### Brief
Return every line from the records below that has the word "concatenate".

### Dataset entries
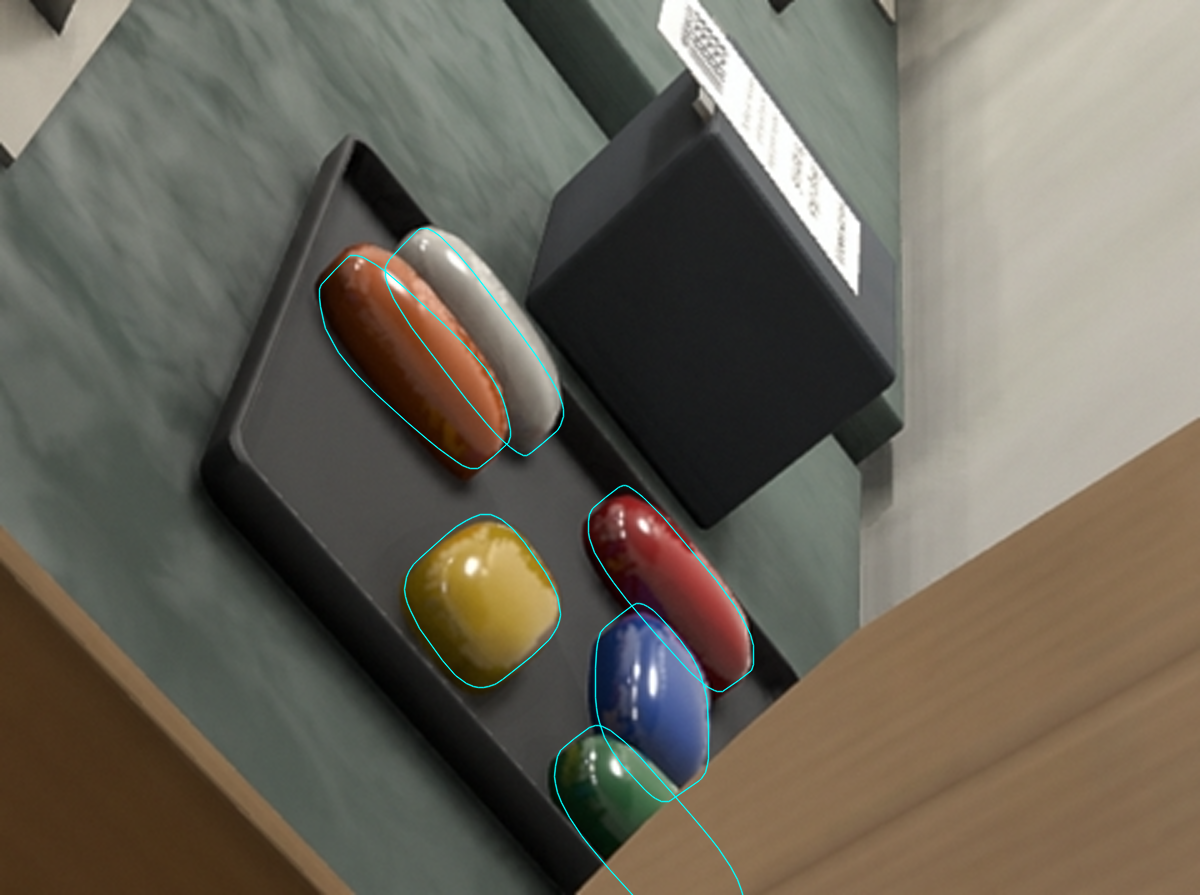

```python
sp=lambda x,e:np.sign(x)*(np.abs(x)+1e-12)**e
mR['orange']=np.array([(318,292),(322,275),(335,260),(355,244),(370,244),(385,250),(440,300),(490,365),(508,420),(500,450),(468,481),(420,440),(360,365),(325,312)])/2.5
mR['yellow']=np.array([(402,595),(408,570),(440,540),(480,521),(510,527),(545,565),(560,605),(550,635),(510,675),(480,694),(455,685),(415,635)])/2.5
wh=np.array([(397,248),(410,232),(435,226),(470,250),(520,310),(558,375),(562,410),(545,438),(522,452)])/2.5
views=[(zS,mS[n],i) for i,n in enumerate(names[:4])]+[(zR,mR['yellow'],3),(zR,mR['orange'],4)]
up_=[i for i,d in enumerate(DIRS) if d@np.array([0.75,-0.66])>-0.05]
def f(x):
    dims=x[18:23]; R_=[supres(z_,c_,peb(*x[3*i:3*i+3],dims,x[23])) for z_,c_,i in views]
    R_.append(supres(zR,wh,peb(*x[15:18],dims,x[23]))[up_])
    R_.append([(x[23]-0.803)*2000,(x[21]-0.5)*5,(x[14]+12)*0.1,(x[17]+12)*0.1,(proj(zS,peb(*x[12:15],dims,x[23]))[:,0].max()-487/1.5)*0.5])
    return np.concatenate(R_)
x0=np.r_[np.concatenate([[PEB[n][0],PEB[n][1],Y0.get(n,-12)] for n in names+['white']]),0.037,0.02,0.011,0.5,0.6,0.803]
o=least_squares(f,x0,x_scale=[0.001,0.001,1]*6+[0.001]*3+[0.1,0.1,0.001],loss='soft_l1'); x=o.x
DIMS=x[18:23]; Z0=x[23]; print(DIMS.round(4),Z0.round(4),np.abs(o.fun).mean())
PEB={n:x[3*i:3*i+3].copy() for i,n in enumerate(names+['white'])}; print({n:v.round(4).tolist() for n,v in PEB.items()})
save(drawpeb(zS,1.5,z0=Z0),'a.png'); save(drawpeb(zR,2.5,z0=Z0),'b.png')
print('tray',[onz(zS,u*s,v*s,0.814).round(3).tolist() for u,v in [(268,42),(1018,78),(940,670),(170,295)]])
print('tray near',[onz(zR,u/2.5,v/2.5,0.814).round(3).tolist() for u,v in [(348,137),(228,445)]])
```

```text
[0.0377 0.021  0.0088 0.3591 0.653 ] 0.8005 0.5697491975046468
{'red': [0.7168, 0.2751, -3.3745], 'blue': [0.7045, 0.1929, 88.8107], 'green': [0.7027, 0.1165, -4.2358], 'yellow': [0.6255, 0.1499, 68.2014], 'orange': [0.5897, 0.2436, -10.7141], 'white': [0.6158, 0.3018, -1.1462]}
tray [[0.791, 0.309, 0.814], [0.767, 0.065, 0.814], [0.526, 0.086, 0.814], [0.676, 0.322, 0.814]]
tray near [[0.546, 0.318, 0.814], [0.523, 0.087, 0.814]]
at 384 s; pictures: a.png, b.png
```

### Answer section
    return np.concatenate(R_)
x0=np.r_[np.concatenate([[PEB[n][0],PEB[n][1],Y0.get(n,-12)] for n in names+['white']]),0.037,0.02,0.011,0.5,0.6,0.803]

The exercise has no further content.